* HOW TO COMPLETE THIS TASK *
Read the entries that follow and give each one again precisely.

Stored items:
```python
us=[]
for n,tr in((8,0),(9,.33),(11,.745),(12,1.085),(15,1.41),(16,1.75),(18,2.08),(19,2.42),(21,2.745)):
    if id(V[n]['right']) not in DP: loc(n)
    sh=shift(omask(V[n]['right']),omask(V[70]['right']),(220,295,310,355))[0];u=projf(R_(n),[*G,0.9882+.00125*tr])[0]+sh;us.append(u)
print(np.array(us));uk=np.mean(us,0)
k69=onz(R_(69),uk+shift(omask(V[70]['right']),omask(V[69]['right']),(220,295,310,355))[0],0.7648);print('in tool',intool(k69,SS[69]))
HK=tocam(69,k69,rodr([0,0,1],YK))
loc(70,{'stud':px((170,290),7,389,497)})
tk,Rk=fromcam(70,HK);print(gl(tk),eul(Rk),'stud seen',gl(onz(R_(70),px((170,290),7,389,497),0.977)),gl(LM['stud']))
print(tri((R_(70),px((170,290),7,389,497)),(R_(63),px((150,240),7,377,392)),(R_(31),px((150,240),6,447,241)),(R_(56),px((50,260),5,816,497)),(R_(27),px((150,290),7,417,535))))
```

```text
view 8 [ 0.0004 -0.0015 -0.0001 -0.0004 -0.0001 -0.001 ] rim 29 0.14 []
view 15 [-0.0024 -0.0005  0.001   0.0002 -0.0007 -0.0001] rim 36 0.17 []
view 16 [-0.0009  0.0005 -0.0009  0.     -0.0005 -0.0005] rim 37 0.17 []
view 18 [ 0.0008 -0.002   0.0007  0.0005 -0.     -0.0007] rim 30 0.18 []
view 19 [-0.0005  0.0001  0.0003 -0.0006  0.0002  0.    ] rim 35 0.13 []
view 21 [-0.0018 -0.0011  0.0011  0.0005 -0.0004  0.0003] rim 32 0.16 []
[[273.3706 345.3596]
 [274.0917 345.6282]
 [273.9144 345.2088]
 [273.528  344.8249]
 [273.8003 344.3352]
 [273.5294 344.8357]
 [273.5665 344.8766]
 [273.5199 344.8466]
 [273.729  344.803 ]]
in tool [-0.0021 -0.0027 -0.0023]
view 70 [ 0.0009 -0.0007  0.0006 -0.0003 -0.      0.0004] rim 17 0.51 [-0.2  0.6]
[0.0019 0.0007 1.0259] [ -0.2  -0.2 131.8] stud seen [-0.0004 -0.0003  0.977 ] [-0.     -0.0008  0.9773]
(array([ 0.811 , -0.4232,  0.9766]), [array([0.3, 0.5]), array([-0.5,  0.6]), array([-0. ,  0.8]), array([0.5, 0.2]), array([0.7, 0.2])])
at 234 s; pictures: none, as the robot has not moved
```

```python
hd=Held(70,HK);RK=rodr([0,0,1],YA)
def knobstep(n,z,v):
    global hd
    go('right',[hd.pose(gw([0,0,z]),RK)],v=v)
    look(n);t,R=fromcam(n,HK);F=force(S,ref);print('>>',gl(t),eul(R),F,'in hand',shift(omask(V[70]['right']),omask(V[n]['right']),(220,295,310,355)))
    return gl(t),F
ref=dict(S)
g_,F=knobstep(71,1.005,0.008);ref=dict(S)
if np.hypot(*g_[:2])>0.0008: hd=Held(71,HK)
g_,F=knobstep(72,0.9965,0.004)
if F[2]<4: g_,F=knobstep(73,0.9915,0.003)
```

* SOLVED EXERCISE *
```python
us=[]
for n,tr in((8,0),(9,.33),(11,.745),(12,1.085),(15,1.41),(16,1.75),(18,2.08),(19,2.42),(21,2.745)):
    if id(V[n]['right']) not in DP: loc(n)
    sh=shift(omask(V[n]['right']),omask(V[70]['right']),(220,295,310,355))[0];u=projf(R_(n),[*G,0.9882+.00125*tr])[0]+sh;us.append(u)
print(np.array(us));uk=np.mean(us,0)
k69=onz(R_(69),uk+shift(omask(V[70]['right']),omask(V[69]['right']),(220,295,310,355))[0],0.7648);print('in tool',intool(k69,SS[69]))
HK=tocam(69,k69,rodr([0,0,1],YK))
loc(70,{'stud':px((170,290),7,389,497)})
tk,Rk=fromcam(70,HK);print(gl(tk),eul(Rk),'stud seen',gl(onz(R_(70),px((170,290),7,389,497),0.977)),gl(LM['stud']))
print(tri((R_(70),px((170,290),7,389,497)),(R_(63),px((150,240),7,377,392)),(R_(31),px((150,240),6,447,241)),(R_(56),px((50,260),5,816,497)),(R_(27),px((150,290),7,417,535))))
```

```text
view 8 [ 0.0004 -0.0015 -0.0001 -0.0004 -0.0001 -0.001 ] rim 29 0.14 []
view 15 [-0.0024 -0.0005  0.001   0.0002 -0.0007 -0.0001] rim 36 0.17 []
view 16 [-0.0009  0.0005 -0.0009  0.     -0.0005 -0.0005] rim 37 0.17 []
view 18 [ 0.0008 -0.002   0.0007  0.0005 -0.     -0.0007] rim 30 0.18 []
view 19 [-0.0005  0.0001  0.0003 -0.0006  0.0002  0.    ] rim 35 0.13 []
view 21 [-0.0018 -0.0011  0.0011  0.0005 -0.0004  0.0003] rim 32 0.16 []
[[273.3706 345.3596]
 [274.0917 345.6282]
 [273.9144 345.2088]
 [273.528  344.8249]
 [273.8003 344.3352]
 [273.5294 344.8357]
 [273.5665 344.8766]
 [273.5199 344.8466]
 [273.729  344.803 ]]
in tool [-0.0021 -0.0027 -0.0023]
view 70 [ 0.0009 -0.0007  0.0006 -0.0003 -0.      0.0004] rim 17 0.51 [-0.2  0.6]
[0.0019 0.0007 1.0259] [ -0.2  -0.2 131.8] stud seen [-0.0004 -0.0003  0.977 ] [-0.     -0.0008  0.9773]
(array([ 0.811 , -0.4232,  0.9766]), [array([0.3, 0.5]), array([-0.5,  0.6]), array([-0. ,  0.8]), array([0.5, 0.2]), array([0.7, 0.2])])
at 234 s; pictures: none, as the robot has not moved
```

```python
hd=Held(70,HK);RK=rodr([0,0,1],YA)
def knobstep(n,z,v):
    global hd
    go('right',[hd.pose(gw([0,0,z]),RK)],v=v)
    look(n);t,R=fromcam(n,HK);F=force(S,ref);print('>>',gl(t),eul(R),F,'in hand',shift(omask(V[70]['right']),omask(V[n]['right']),(220,295,310,355)))
    return gl(t),F
ref=dict(S)
g_,F=knobstep(71,1.005,0.008);ref=dict(S)
if np.hypot(*g_[:2])>0.0008: hd=Held(71,HK)
g_,F=knobstep(72,0.9965,0.004)
if F[2]<4: g_,F=knobstep(73,0.9915,0.003)
```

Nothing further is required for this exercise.